Wear a mask. Stay home. Only go out when necessary. Social distance. Don’t gather with people who are outside of your bubble.
I was on Facebook last week when I saw that someone I knew passed away from the coronavirus. He was a year older than me.
We were only acquaintances during college, but he had a great impact on my time photographing all of the games for Ithaca College Athletics.
He was a producer for a few of the sport shows that Ithaca College Television (ICTV) produces throughout the academic year.
Over time, a lot of the on-air reporters and videographers began to realize that I knew all of the good spots to be in the gym, on the football field and so on.
I would get to the basketball games significantly earlier than need-be so that my photo spot wouldn’t be taken. Well… the videographers started to get there even earlier so that they could beat me to that spot.
During games throughout each athletic season, they would also make direct eye-contact with me and then stand right in front of me.
After a while he caught on and would tell the videographers and on-air reporters to not take my spot or stand in-front of me.
He always made sure that both I and the ICTV workers could get our jobs done and be successful at the same time.
The day of his passing, my Facebook feed was filled with people posting stories of him and talking about the impact he had at Ithaca College and for the athletic teams.

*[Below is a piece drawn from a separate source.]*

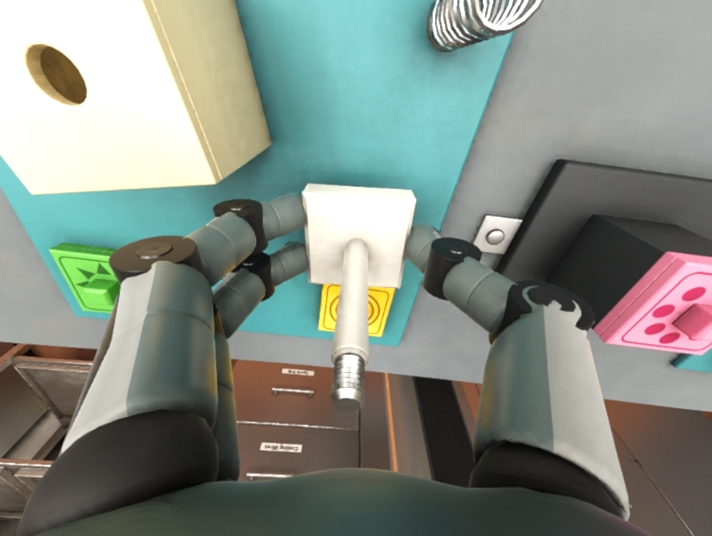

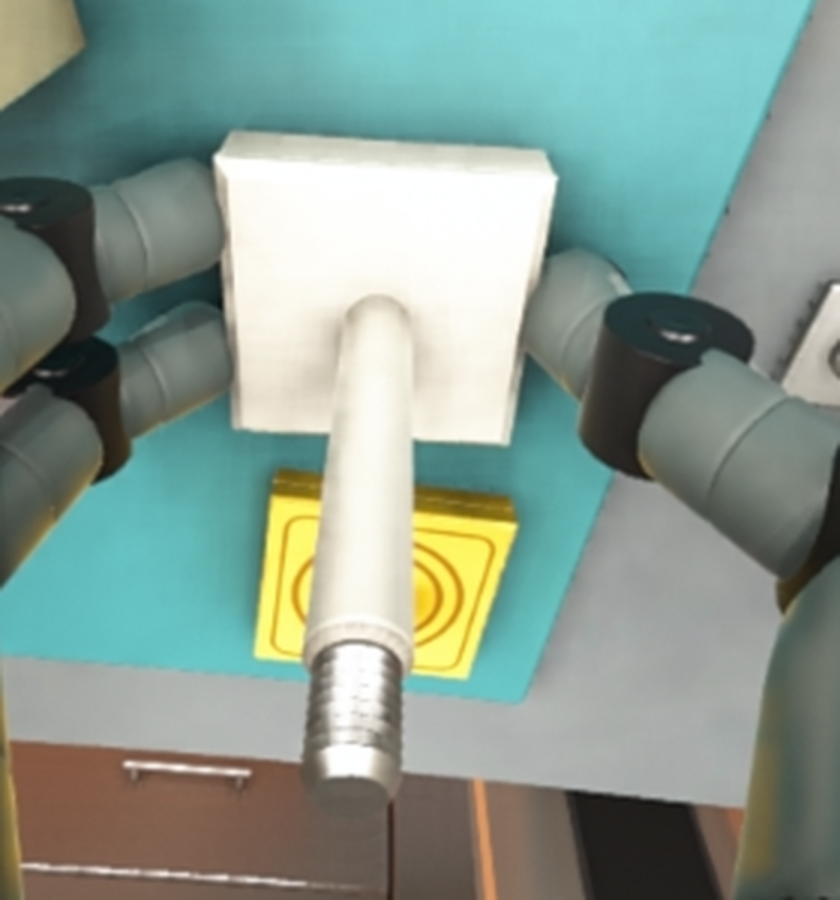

The Ithaca College community lost a great person that day.
People are losing family members and friends. Almost everyone knows someone who has passed away from this virus.

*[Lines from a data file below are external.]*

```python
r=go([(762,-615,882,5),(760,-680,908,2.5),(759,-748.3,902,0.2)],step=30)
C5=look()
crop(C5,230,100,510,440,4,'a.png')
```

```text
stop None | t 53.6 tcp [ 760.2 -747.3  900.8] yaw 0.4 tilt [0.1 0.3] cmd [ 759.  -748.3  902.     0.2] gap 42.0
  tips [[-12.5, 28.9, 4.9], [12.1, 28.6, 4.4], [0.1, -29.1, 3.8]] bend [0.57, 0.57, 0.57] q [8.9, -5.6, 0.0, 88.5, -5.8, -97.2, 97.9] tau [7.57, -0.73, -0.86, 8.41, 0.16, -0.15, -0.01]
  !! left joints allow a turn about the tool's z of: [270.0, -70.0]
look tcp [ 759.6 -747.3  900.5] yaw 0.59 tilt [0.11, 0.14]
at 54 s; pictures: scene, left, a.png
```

In America, someone dies from the virus every 40 seconds.
This is bigger than not being able to travel or to concerts. This is people’s lives at risk who have family and friends.
Yes, it stinks to not be able to travel and see friends and family and do everything that we’ve taken for granted over the years.
Nate and I were planning a trip to Disney World for September but put a deadly virus in front of taking a vacation. We were also supposed to go to California last March.
Those trips can be taken another time. If we were to get infected and then spread that to others who then passed away from the virus, those are people who can never come back because two people wanted to go on vacation.
Since the pandemic began, I have flown home twice. One to say bye to my grandma and the second time for her funeral.
Because of this pandemic, I had to say bye to my grandma through a window.
Traveling right now is petrifying. Don’t do it. I had to take multiple planes to get home and each one was crowded. I was terrified that I was going to get COVID-19 and spread it to my family.
No one in the airports cared about social distancing. The Chicago O’Hare airport was the most crowded I’ve ever seen.
There will be more concerts to attend when the pandemic is over.
There will be more professional sporting events when this is over.
All of the luxuries America has gotten used to will still be there.
When you go shopping, stay away from people. Walmart has one way signs on all of the aisles for a reason.
Follow the signs. Don’t go the wrong way down an aisle. I can’t tell you how many times I’ve gone grocery shopping at Walmart and people just go where they want and don’t pay attention to how close they get to you.
If there is someone in an aisle, go down a different one and then swing back around to that aisle. Are those few extra seconds that would take really that important to you? Taking a few extra seconds to be cautious could save a life.
Things will slowly return to normal when people start taking this seriously.
When it is your turn, get the vaccine. It is safe. Do your part to prevent the spread of this disease.